- The Washington Times - Sunday, March 9, 2014

DENVER — After five years of stalling on the Keystone XL pipeline, President Obama suddenly has a half-dozen compelling reasons to make up his mind, and all of them are running to retain their Senate seats.

The proposed 1,700-mile pipeline from western Canada to the Gulf Coast has strong public support in states that Senate Democrats are fighting to hold in November. Even Republicans acknowledge that the project’s approval, with its anticipated economic boost, likely would improve the Democrats’ chances in battleground states such as Alaska, Arkansas, Colorado, Louisiana, Montana and North Carolina.

Mr. Obama “would be giving cover to several red-state Democrats if he approved it,” said Republican strategist Dick Wadhams.

With that in mind, the oil and gas industry is mounting a full-court press urging the president to green-light the pipeline. A survey by Democratic polling firm Hickman Analytics released last week for the pro-industry Consumer Energy Alliance found that pipeline-backing voters would be less likely to support four at-risk Senate Democrats if Mr. Obama refuses to sign off on the project.

The problem for industry is that the pipeline has become a rallying cry for the movement fighting climate change. Anti-Keystone street protests are on the uptick, along with warnings from green groups that presidential approval would be unforgivable and could result in civil disobedience. Both sides were busy rounding up and submitting comments by Friday’s deadline on the State Department’s long-awaited environmental impact report issued Jan. 31.

The report concluded that the project would not increase carbon emissions significantly, in no small part because Canada has said that no matter what Mr. Obama decides on the pipeline, it will mine the Alberta tar sands, will sell the resulting oil to the U.S. or someone else, and will ship it to that customer via Keystone or some other way.

Calls for the president to reject the pipeline are likely to bubble up on the Senate floor during Monday’s all-night talkfest on climate change sponsored by the Senate Climate Action Task Force. So far, 28 Senate Democrats have indicated that they will participate.

“The White House would have to twist itself into pretzels to approve this thing,” said Jamie Henn, spokesman for the environmental group 350.org. “Our hope is they’ll do the right thing and see a real political advantage to it as well.”

Meanwhile, the White House position remains as inscrutable as ever. The pipeline recently received the endorsement of former Interior Secretary Kenneth L. Salazar, and Mr. Obama gave encouragement to fossil fuel producers in his Jan. 28 State of the Union address by praising natural gas and its impact on reducing carbon emissions.

A few weeks later, however, Secretary of State John F. Kerry doubled down by calling climate change “perhaps the world’s most fearsome weapon of mass destruction.”

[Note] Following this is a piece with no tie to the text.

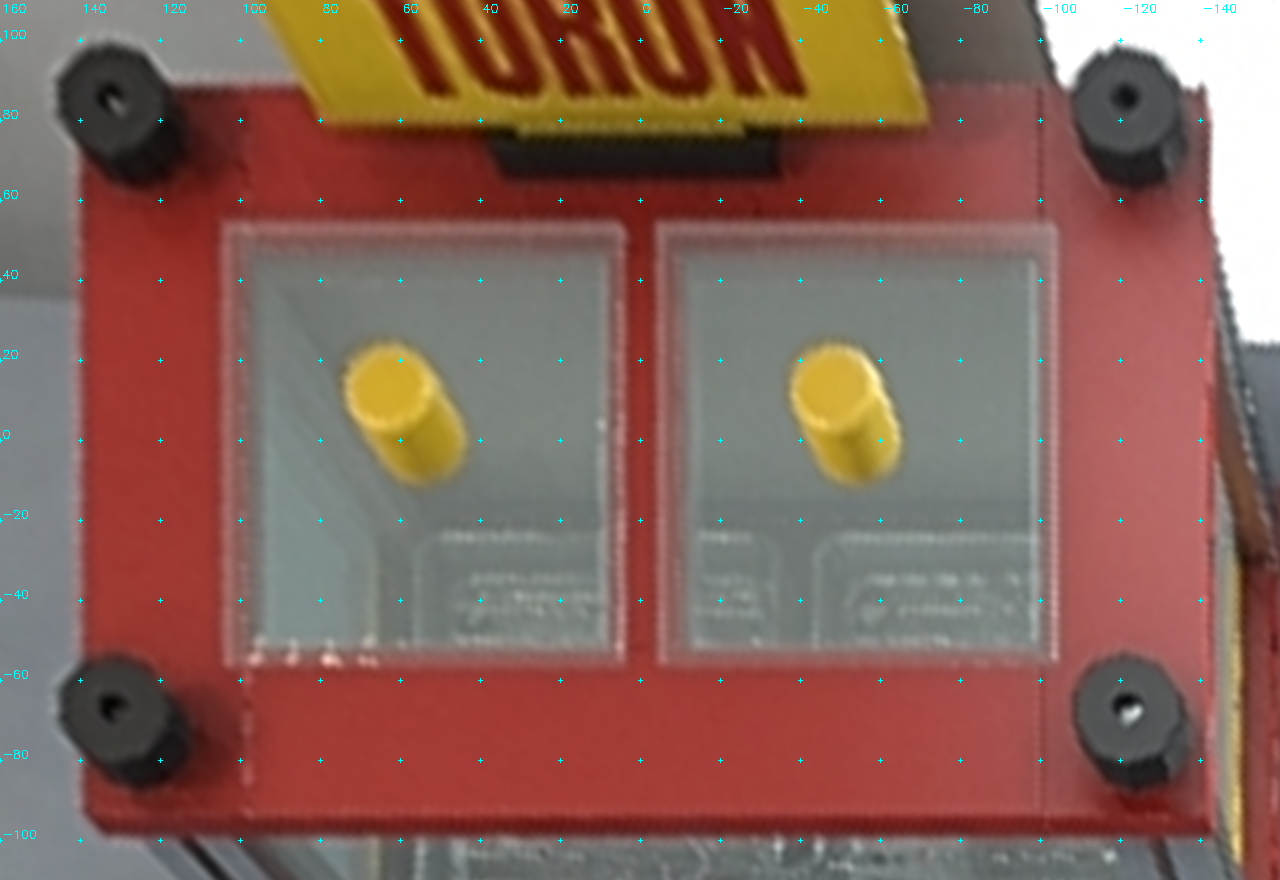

“There’s a sea of mixed messages coming out of the administration, and I think it’s the result of this being an election year,” said Mr. Wadhams. “They’re trying to save some Democrats in the red states, and I think once they get past the election, I think all that goes away.”

The president’s blessing is needed before TransCanada can build the $5.4 billion extension because the pipeline crosses the U.S.-Canada border.

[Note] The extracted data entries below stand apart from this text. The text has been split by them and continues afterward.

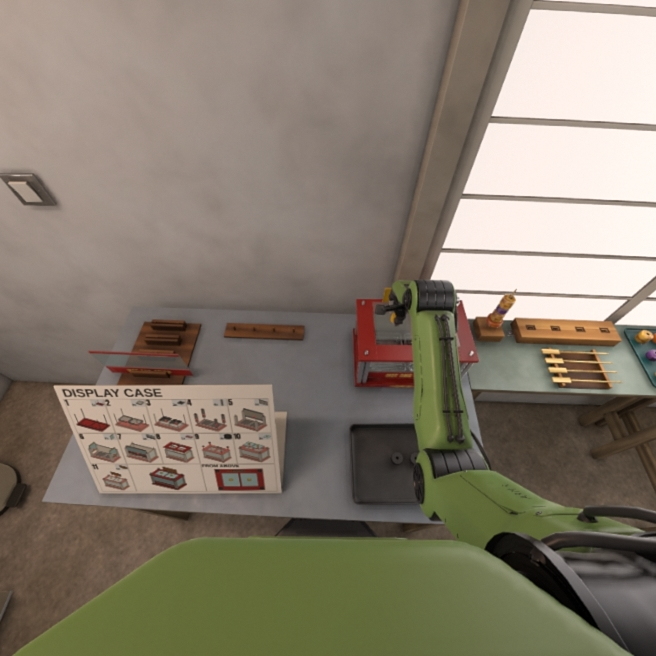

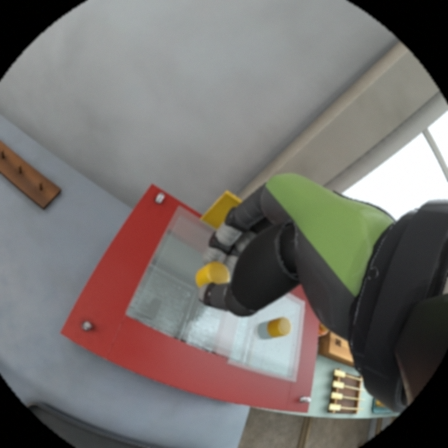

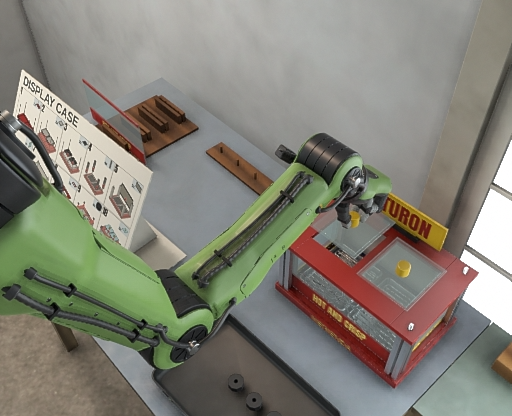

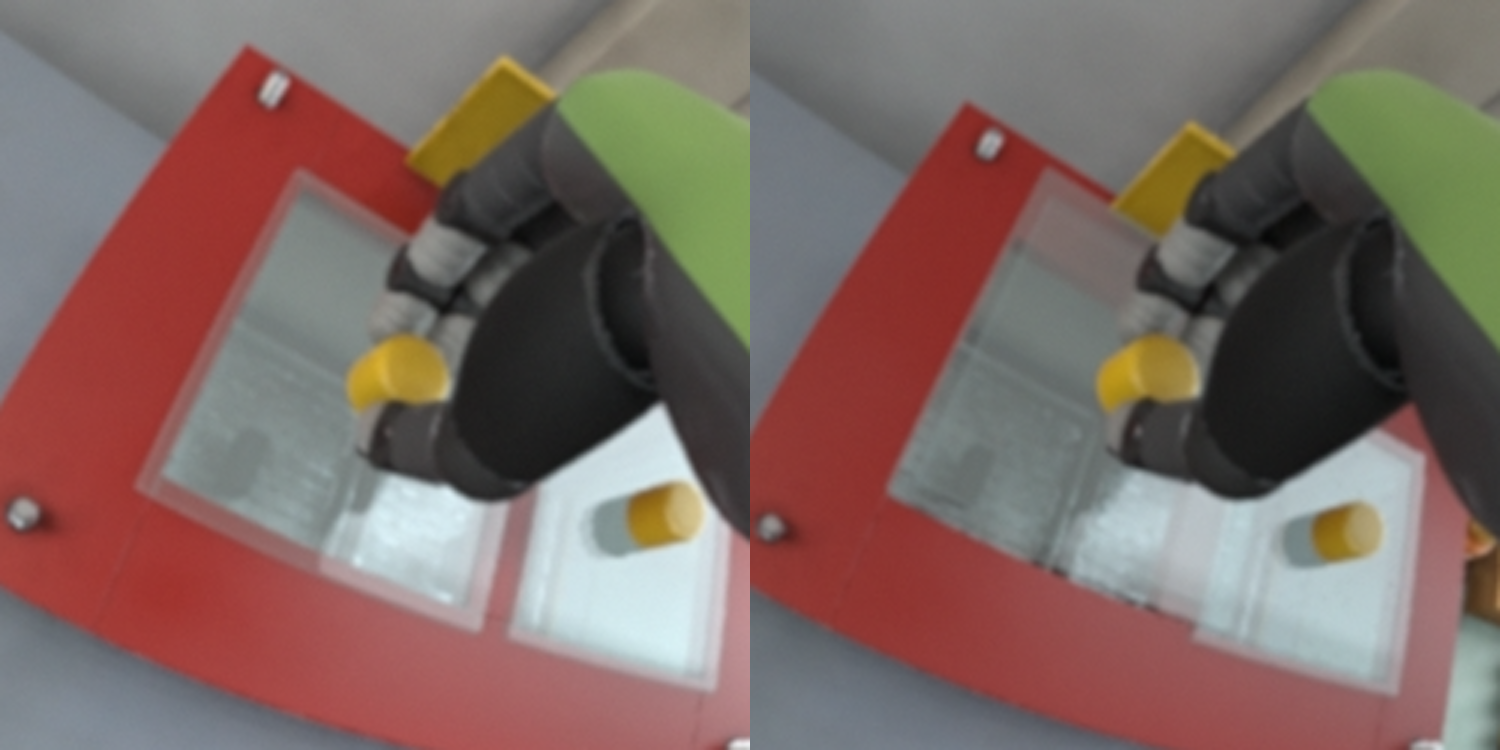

The exhaustive State Department report was seen as the final hurdle, although Mr. Kerry officially has 60 days after public comment ended Friday to make a recommendation. After that, there is no deadline for a White House decision but there is expected to be plenty of urgency.

Much of that urgency may come from struggling Democrats such as Sen. Mary L. Landrieu of Louisiana. The Hickman poll found that 67 percent of Louisiana voters surveyed backed the Keystone project and 45 percent of those supporters would be less likely to vote for Ms. Landrieu if the pipeline isn’t approved.

“Approximately half of the respondents who support building Keystone XL said the president denying the construction permit would deter their support for a Democrat incumbent,” said the poll’s report.

Ms. Landrieu has announced her support for the pipeline, as have Sen. Kay R. Hagan of North Carolina and Sen. Mark L. Pryor of Arkansas. The fourth incumbent Democrat in the poll, Sen. Mark Udall of Colorado, voted against the Keystone XL last year in a nonbinding resolution.

But the poll concluded that the senators’ personal support for the pipeline wouldn’t be enough for pro-pipeline voters.

“From the voters’ perspective, publicly supporting Keystone XL is not enough,” said the Hickman poll report. “Voter enthusiasm for these candidates dampens if the President rejects the Keystone XL Pipeline.”

National surveys have consistently shown that voters favor the pipeline’s construction. An ABC News/Washington Post poll released Friday found that two-thirds of adults surveyed favored the pipeline, an increase of 6 percentage points from 2012.

However Mr. Henn said Democrats need to consider that this support is much lower among their party’s key constituencies such as younger voters and urbanites. While 75 percent of those who identify themselves as conservatives back the pipeline, just 46 percent of liberals do.

“If the Democrats look at this the other way, they get very little out of approving Keystone,” Mr. Henn said. “Big oil is still going to spend mostly for Republicans and spend against them, and they’re going to lose a lot. They’re going to lose a lot of enthusiasm from young voters.”